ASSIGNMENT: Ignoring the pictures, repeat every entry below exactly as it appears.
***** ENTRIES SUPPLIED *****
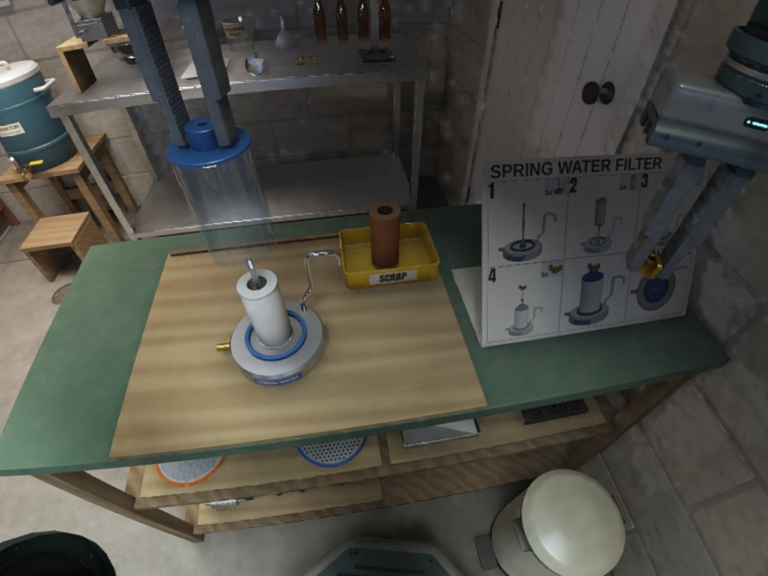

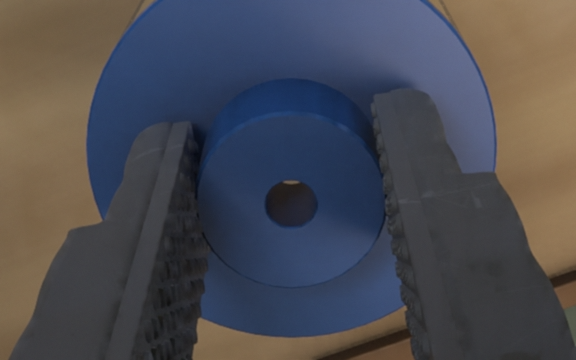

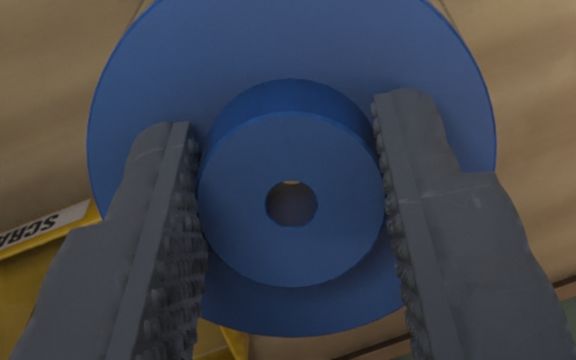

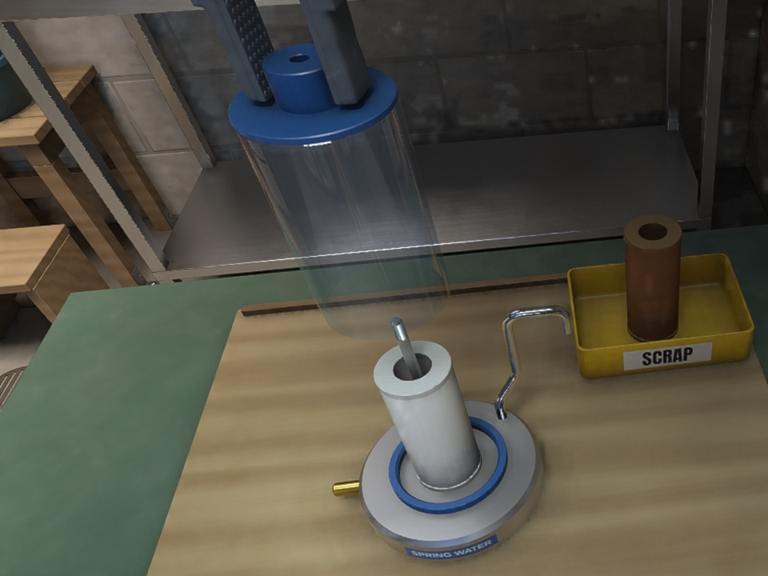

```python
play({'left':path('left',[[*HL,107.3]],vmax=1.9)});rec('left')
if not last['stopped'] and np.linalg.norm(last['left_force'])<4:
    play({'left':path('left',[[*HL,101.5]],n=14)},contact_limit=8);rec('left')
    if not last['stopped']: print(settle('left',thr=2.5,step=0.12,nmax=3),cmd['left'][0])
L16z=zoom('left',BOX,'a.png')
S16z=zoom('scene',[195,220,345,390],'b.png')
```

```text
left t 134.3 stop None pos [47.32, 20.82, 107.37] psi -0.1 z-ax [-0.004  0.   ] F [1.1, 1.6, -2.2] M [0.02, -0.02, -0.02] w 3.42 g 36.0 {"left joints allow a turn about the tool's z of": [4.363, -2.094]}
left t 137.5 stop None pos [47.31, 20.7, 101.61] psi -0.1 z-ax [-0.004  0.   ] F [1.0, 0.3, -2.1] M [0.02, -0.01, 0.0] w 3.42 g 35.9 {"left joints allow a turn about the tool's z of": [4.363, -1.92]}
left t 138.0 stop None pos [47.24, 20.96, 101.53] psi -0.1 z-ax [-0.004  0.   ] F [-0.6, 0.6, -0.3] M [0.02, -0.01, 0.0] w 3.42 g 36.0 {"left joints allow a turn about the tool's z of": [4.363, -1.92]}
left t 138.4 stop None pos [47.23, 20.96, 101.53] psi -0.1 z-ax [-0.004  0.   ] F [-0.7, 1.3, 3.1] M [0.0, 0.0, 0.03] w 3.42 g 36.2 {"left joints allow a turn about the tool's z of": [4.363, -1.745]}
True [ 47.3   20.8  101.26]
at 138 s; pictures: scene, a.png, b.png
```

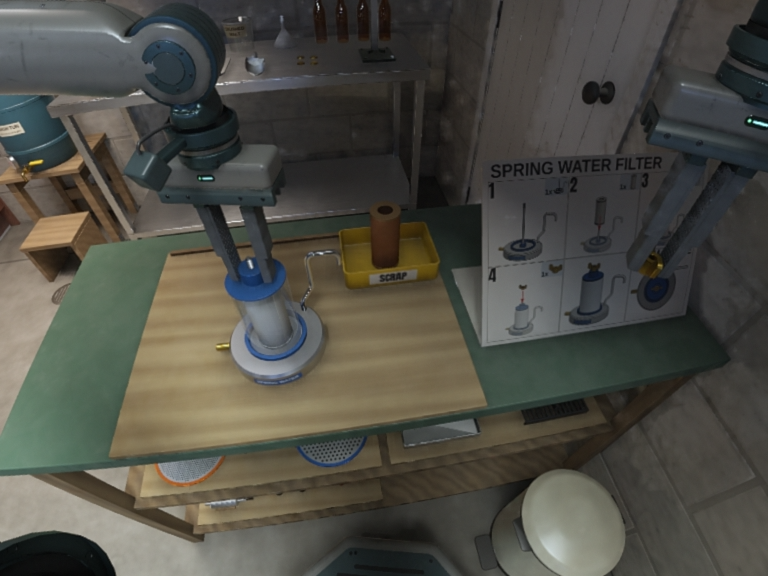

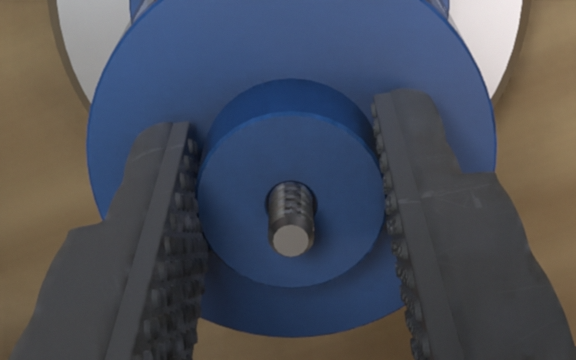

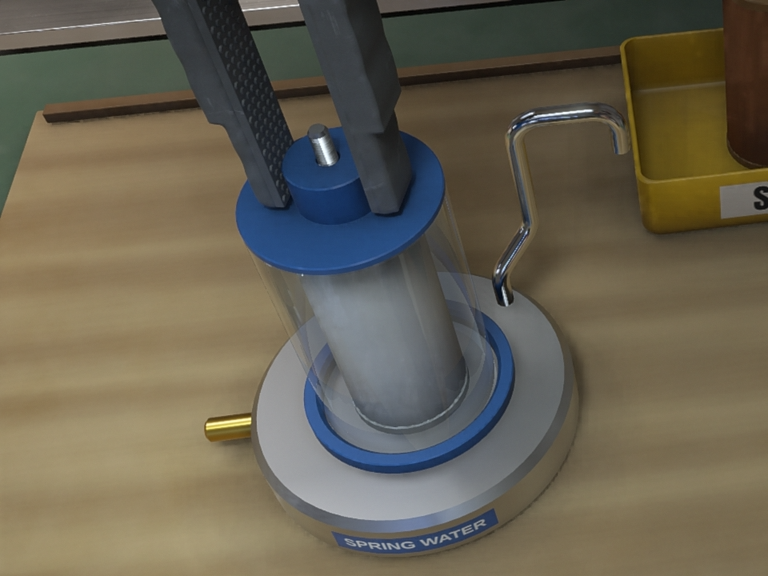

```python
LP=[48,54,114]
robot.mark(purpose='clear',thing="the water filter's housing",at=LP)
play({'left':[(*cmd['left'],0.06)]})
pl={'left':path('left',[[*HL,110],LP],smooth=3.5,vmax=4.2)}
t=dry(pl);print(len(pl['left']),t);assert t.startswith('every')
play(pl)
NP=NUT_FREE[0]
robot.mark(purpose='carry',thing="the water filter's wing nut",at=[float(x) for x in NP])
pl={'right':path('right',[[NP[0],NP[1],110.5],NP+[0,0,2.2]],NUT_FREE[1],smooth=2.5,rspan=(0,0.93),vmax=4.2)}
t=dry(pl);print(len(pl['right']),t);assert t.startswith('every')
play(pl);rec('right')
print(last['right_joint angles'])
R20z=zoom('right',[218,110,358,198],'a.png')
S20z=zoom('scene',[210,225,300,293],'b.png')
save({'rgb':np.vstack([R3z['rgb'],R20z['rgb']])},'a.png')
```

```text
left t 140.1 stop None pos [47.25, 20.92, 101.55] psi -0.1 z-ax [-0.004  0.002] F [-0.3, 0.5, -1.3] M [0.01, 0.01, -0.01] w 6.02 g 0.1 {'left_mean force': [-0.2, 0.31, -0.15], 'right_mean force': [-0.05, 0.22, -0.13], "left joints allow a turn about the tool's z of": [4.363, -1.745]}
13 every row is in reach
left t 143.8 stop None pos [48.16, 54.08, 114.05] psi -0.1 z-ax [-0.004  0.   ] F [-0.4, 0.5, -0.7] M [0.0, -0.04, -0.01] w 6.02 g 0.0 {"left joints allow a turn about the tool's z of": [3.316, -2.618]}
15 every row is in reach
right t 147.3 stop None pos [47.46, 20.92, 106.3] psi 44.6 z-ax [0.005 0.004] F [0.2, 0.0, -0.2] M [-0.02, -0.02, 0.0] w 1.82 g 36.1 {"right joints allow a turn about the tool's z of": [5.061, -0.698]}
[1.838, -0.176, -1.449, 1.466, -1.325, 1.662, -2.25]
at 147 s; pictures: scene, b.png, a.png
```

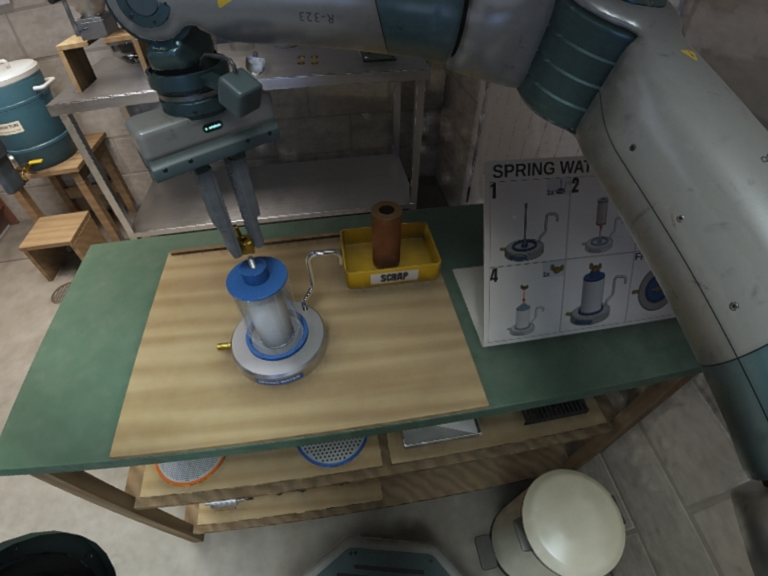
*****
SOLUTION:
```python
play({'left':path('left',[[*HL,107.3]],vmax=1.9)});rec('left')
if not last['stopped'] and np.linalg.norm(last['left_force'])<4:
    play({'left':path('left',[[*HL,101.5]],n=14)},contact_limit=8);rec('left')
    if not last['stopped']: print(settle('left',thr=2.5,step=0.12,nmax=3),cmd['left'][0])
L16z=zoom('left',BOX,'a.png')
S16z=zoom('scene',[195,220,345,390],'b.png')
```

```text
left t 134.3 stop None pos [47.32, 20.82, 107.37] psi -0.1 z-ax [-0.004  0.   ] F [1.1, 1.6, -2.2] M [0.02, -0.02, -0.02] w 3.42 g 36.0 {"left joints allow a turn about the tool's z of": [4.363, -2.094]}
left t 137.5 stop None pos [47.31, 20.7, 101.61] psi -0.1 z-ax [-0.004  0.   ] F [1.0, 0.3, -2.1] M [0.02, -0.01, 0.0] w 3.42 g 35.9 {"left joints allow a turn about the tool's z of": [4.363, -1.92]}
left t 138.0 stop None pos [47.24, 20.96, 101.53] psi -0.1 z-ax [-0.004  0.   ] F [-0.6, 0.6, -0.3] M [0.02, -0.01, 0.0] w 3.42 g 36.0 {"left joints allow a turn about the tool's z of": [4.363, -1.92]}
left t 138.4 stop None pos [47.23, 20.96, 101.53] psi -0.1 z-ax [-0.004  0.   ] F [-0.7, 1.3, 3.1] M [0.0, 0.0, 0.03] w 3.42 g 36.2 {"left joints allow a turn about the tool's z of": [4.363, -1.745]}
True [ 47.3   20.8  101.26]
at 138 s; pictures: scene, a.png, b.png
```




```python
LP=[48,54,114]
robot.mark(purpose='clear',thing="the water filter's housing",at=LP)
play({'left':[(*cmd['left'],0.06)]})
pl={'left':path('left',[[*HL,110],LP],smooth=3.5,vmax=4.2)}
t=dry(pl);print(len(pl['left']),t);assert t.startswith('every')
play(pl)
NP=NUT_FREE[0]
robot.mark(purpose='carry',thing="the water filter's wing nut",at=[float(x) for x in NP])
pl={'right':path('right',[[NP[0],NP[1],110.5],NP+[0,0,2.2]],NUT_FREE[1],smooth=2.5,rspan=(0,0.93),vmax=4.2)}
t=dry(pl);print(len(pl['right']),t);assert t.startswith('every')
play(pl);rec('right')
print(last['right_joint angles'])
R20z=zoom('right',[218,110,358,198],'a.png')
S20z=zoom('scene',[210,225,300,293],'b.png')
save({'rgb':np.vstack([R3z['rgb'],R20z['rgb']])},'a.png')
```

```text
left t 140.1 stop None pos [47.25, 20.92, 101.55] psi -0.1 z-ax [-0.004  0.002] F [-0.3, 0.5, -1.3] M [0.01, 0.01, -0.01] w 6.02 g 0.1 {'left_mean force': [-0.2, 0.31, -0.15], 'right_mean force': [-0.05, 0.22, -0.13], "left joints allow a turn about the tool's z of": [4.363, -1.745]}
13 every row is in reach
left t 143.8 stop None pos [48.16, 54.08, 114.05] psi -0.1 z-ax [-0.004  0.   ] F [-0.4, 0.5, -0.7] M [0.0, -0.04, -0.01] w 6.02 g 0.0 {"left joints allow a turn about the tool's z of": [3.316, -2.618]}
15 every row is in reach
right t 147.3 stop None pos [47.46, 20.92, 106.3] psi 44.6 z-ax [0.005 0.004] F [0.2, 0.0, -0.2] M [-0.02, -0.02, 0.0] w 1.82 g 36.1 {"right joints allow a turn about the tool's z of": [5.061, -0.698]}
[1.838, -0.176, -1.449, 1.466, -1.325, 1.662, -2.25]
at 147 s; pictures: scene, b.png, a.png
```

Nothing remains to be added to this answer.